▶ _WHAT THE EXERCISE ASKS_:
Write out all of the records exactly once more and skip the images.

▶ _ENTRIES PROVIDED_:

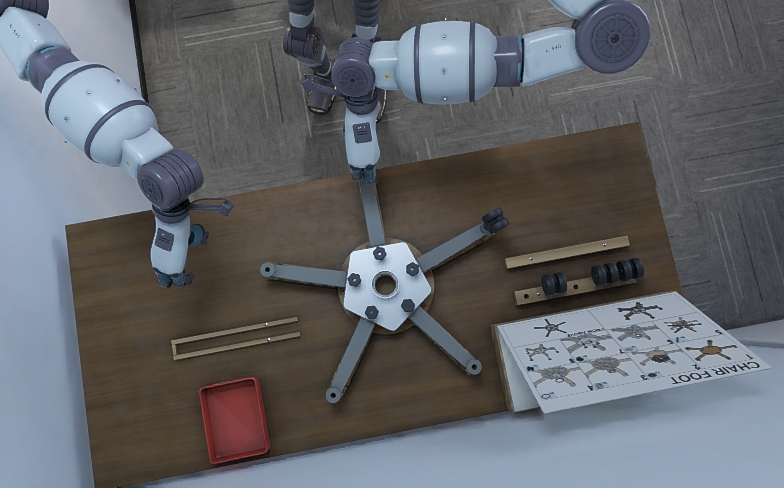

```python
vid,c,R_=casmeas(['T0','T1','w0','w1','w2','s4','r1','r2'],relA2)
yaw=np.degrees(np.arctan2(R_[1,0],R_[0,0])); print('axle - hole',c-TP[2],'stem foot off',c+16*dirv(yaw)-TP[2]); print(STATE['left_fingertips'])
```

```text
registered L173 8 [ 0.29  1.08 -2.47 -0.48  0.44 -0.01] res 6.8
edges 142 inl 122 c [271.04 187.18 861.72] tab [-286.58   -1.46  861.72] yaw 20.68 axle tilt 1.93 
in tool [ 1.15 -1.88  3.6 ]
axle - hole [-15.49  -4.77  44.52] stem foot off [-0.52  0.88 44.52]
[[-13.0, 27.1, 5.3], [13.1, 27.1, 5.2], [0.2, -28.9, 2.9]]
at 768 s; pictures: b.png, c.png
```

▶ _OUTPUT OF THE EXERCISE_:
```python
vid,c,R_=casmeas(['T0','T1','w0','w1','w2','s4','r1','r2'],relA2)
yaw=np.degrees(np.arctan2(R_[1,0],R_[0,0])); print('axle - hole',c-TP[2],'stem foot off',c+16*dirv(yaw)-TP[2]); print(STATE['left_fingertips'])
```

```text
registered L173 8 [ 0.29  1.08 -2.47 -0.48  0.44 -0.01] res 6.8
edges 142 inl 122 c [271.04 187.18 861.72] tab [-286.58   -1.46  861.72] yaw 20.68 axle tilt 1.93 
in tool [ 1.15 -1.88  3.6 ]
axle - hole [-15.49  -4.77  44.52] stem foot off [-0.52  0.88 44.52]
[[-13.0, 27.1, 5.3], [13.1, 27.1, 5.2], [0.2, -28.9, 2.9]]
at 768 s; pictures: b.png, c.png
```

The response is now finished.